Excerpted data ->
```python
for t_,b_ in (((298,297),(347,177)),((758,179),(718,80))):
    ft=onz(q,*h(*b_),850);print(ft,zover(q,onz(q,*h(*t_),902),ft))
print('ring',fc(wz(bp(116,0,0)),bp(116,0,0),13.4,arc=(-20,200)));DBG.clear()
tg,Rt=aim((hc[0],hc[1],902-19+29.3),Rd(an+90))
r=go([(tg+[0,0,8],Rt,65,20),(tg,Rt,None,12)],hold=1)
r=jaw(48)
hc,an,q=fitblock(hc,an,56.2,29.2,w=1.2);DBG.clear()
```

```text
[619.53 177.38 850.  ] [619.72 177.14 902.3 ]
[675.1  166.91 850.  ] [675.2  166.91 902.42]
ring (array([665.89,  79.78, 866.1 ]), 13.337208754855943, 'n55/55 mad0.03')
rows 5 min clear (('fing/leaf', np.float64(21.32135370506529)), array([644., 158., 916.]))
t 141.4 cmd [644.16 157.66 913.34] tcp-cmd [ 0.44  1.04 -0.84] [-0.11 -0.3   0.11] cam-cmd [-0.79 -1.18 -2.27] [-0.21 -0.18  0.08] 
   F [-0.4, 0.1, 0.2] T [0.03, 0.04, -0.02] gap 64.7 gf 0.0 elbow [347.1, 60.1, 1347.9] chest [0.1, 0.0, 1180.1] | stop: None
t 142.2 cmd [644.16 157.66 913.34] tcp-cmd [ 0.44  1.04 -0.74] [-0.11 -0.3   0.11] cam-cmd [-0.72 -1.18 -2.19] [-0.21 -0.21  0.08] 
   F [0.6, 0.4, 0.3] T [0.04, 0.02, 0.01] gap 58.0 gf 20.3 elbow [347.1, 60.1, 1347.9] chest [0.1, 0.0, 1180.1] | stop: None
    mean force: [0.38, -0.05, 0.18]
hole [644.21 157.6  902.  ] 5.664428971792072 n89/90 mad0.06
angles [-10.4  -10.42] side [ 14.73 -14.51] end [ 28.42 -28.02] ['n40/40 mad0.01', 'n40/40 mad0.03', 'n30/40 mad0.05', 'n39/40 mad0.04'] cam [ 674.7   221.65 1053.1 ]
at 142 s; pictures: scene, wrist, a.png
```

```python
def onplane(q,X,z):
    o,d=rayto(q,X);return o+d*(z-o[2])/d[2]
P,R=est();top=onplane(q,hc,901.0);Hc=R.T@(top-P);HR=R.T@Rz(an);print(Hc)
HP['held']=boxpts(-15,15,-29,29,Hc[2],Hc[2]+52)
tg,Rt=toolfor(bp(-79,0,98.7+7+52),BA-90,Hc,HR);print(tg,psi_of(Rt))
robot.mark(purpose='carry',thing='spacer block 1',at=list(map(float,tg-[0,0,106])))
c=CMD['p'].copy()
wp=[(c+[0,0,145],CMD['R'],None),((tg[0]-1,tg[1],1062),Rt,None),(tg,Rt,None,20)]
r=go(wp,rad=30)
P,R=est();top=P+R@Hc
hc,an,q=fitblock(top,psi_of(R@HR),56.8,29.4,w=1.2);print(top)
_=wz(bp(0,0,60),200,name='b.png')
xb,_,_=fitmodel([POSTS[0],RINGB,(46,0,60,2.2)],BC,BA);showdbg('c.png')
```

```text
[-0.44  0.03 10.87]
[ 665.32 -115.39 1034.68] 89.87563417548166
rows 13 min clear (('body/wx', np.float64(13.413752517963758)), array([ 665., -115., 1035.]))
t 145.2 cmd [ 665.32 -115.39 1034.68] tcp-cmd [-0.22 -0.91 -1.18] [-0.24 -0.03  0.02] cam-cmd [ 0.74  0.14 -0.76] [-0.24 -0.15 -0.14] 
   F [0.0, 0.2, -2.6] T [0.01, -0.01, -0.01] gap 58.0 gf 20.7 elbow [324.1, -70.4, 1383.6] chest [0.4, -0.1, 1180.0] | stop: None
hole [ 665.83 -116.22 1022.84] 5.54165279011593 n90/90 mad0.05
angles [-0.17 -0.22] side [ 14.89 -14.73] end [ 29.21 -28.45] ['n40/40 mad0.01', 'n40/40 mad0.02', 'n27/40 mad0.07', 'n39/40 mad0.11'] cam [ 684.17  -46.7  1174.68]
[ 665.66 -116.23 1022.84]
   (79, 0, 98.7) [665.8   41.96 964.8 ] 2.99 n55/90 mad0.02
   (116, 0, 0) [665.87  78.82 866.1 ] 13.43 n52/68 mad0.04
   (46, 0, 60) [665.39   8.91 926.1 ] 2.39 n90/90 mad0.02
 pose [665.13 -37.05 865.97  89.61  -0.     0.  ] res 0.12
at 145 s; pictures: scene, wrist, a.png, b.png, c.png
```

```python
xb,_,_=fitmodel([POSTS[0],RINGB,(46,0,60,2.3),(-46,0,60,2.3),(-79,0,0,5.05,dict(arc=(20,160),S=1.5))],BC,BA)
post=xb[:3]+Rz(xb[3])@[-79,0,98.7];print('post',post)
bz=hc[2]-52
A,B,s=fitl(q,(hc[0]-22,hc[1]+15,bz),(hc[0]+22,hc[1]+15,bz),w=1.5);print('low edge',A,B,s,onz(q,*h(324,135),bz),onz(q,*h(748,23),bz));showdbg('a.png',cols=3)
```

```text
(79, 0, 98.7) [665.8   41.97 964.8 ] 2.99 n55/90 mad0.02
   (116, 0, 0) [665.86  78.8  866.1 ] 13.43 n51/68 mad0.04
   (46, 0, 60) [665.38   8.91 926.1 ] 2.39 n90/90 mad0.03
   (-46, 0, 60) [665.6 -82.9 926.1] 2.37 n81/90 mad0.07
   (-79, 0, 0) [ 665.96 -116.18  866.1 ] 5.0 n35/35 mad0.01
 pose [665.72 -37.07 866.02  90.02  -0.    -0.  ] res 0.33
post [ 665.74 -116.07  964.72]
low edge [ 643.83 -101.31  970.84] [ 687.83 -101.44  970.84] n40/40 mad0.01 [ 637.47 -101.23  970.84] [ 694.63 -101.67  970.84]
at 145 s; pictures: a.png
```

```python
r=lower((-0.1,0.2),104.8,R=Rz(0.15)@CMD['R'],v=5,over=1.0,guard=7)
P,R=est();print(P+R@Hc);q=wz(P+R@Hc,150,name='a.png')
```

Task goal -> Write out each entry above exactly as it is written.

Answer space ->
```python
for t_,b_ in (((298,297),(347,177)),((758,179),(718,80))):
    ft=onz(q,*h(*b_),850);print(ft,zover(q,onz(q,*h(*t_),902),ft))
print('ring',fc(wz(bp(116,0,0)),bp(116,0,0),13.4,arc=(-20,200)));DBG.clear()
tg,Rt=aim((hc[0],hc[1],902-19+29.3),Rd(an+90))
r=go([(tg+[0,0,8],Rt,65,20),(tg,Rt,None,12)],hold=1)
r=jaw(48)
hc,an,q=fitblock(hc,an,56.2,29.2,w=1.2);DBG.clear()
```

```text
[619.53 177.38 850.  ] [619.72 177.14 902.3 ]
[675.1  166.91 850.  ] [675.2  166.91 902.42]
ring (array([665.89,  79.78, 866.1 ]), 13.337208754855943, 'n55/55 mad0.03')
rows 5 min clear (('fing/leaf', np.float64(21.32135370506529)), array([644., 158., 916.]))
t 141.4 cmd [644.16 157.66 913.34] tcp-cmd [ 0.44  1.04 -0.84] [-0.11 -0.3   0.11] cam-cmd [-0.79 -1.18 -2.27] [-0.21 -0.18  0.08] 
   F [-0.4, 0.1, 0.2] T [0.03, 0.04, -0.02] gap 64.7 gf 0.0 elbow [347.1, 60.1, 1347.9] chest [0.1, 0.0, 1180.1] | stop: None
t 142.2 cmd [644.16 157.66 913.34] tcp-cmd [ 0.44  1.04 -0.74] [-0.11 -0.3   0.11] cam-cmd [-0.72 -1.18 -2.19] [-0.21 -0.21  0.08] 
   F [0.6, 0.4, 0.3] T [0.04, 0.02, 0.01] gap 58.0 gf 20.3 elbow [347.1, 60.1, 1347.9] chest [0.1, 0.0, 1180.1] | stop: None
    mean force: [0.38, -0.05, 0.18]
hole [644.21 157.6  902.  ] 5.664428971792072 n89/90 mad0.06
angles [-10.4  -10.42] side [ 14.73 -14.51] end [ 28.42 -28.02] ['n40/40 mad0.01', 'n40/40 mad0.03', 'n30/40 mad0.05', 'n39/40 mad0.04'] cam [ 674.7   221.65 1053.1 ]
at 142 s; pictures: scene, wrist, a.png
```

```python
def onplane(q,X,z):
    o,d=rayto(q,X);return o+d*(z-o[2])/d[2]
P,R=est();top=onplane(q,hc,901.0);Hc=R.T@(top-P);HR=R.T@Rz(an);print(Hc)
HP['held']=boxpts(-15,15,-29,29,Hc[2],Hc[2]+52)
tg,Rt=toolfor(bp(-79,0,98.7+7+52),BA-90,Hc,HR);print(tg,psi_of(Rt))
robot.mark(purpose='carry',thing='spacer block 1',at=list(map(float,tg-[0,0,106])))
c=CMD['p'].copy()
wp=[(c+[0,0,145],CMD['R'],None),((tg[0]-1,tg[1],1062),Rt,None),(tg,Rt,None,20)]
r=go(wp,rad=30)
P,R=est();top=P+R@Hc
hc,an,q=fitblock(top,psi_of(R@HR),56.8,29.4,w=1.2);print(top)
_=wz(bp(0,0,60),200,name='b.png')
xb,_,_=fitmodel([POSTS[0],RINGB,(46,0,60,2.2)],BC,BA);showdbg('c.png')
```

```text
[-0.44  0.03 10.87]
[ 665.32 -115.39 1034.68] 89.87563417548166
rows 13 min clear (('body/wx', np.float64(13.413752517963758)), array([ 665., -115., 1035.]))
t 145.2 cmd [ 665.32 -115.39 1034.68] tcp-cmd [-0.22 -0.91 -1.18] [-0.24 -0.03  0.02] cam-cmd [ 0.74  0.14 -0.76] [-0.24 -0.15 -0.14] 
   F [0.0, 0.2, -2.6] T [0.01, -0.01, -0.01] gap 58.0 gf 20.7 elbow [324.1, -70.4, 1383.6] chest [0.4, -0.1, 1180.0] | stop: None
hole [ 665.83 -116.22 1022.84] 5.54165279011593 n90/90 mad0.05
angles [-0.17 -0.22] side [ 14.89 -14.73] end [ 29.21 -28.45] ['n40/40 mad0.01', 'n40/40 mad0.02', 'n27/40 mad0.07', 'n39/40 mad0.11'] cam [ 684.17  -46.7  1174.68]
[ 665.66 -116.23 1022.84]
   (79, 0, 98.7) [665.8   41.96 964.8 ] 2.99 n55/90 mad0.02
   (116, 0, 0) [665.87  78.82 866.1 ] 13.43 n52/68 mad0.04
   (46, 0, 60) [665.39   8.91 926.1 ] 2.39 n90/90 mad0.02
 pose [665.13 -37.05 865.97  89.61  -0.     0.  ] res 0.12
at 145 s; pictures: scene, wrist, a.png, b.png, c.png
```

```python
xb,_,_=fitmodel([POSTS[0],RINGB,(46,0,60,2.3),(-46,0,60,2.3),(-79,0,0,5.05,dict(arc=(20,160),S=1.5))],BC,BA)
post=xb[:3]+Rz(xb[3])@[-79,0,98.7];print('post',post)
bz=hc[2]-52
A,B,s=fitl(q,(hc[0]-22,hc[1]+15,bz),(hc[0]+22,hc[1]+15,bz),w=1.5);print('low edge',A,B,s,onz(q,*h(324,135),bz),onz(q,*h(748,23),bz));showdbg('a.png',cols=3)
```

```text
(79, 0, 98.7) [665.8   41.97 964.8 ] 2.99 n55/90 mad0.02
   (116, 0, 0) [665.86  78.8  866.1 ] 13.43 n51/68 mad0.04
   (46, 0, 60) [665.38   8.91 926.1 ] 2.39 n90/90 mad0.03
   (-46, 0, 60) [665.6 -82.9 926.1] 2.37 n81/90 mad0.07
   (-79, 0, 0) [ 665.96 -116.18  866.1 ] 5.0 n35/35 mad0.01
 pose [665.72 -37.07 866.02  90.02  -0.    -0.  ] res 0.33
post [ 665.74 -116.07  964.72]
low edge [ 643.83 -101.31  970.84] [ 687.83 -101.44  970.84] n40/40 mad0.01 [ 637.47 -101.23  970.84] [ 694.63 -101.67  970.84]
at 145 s; pictures: a.png
```

```python
r=lower((-0.1,0.2),104.8,R=Rz(0.15)@CMD['R'],v=5,over=1.0,guard=7)
P,R=est();print(P+R@Hc);q=wz(P+R@Hc,150,name='a.png')
```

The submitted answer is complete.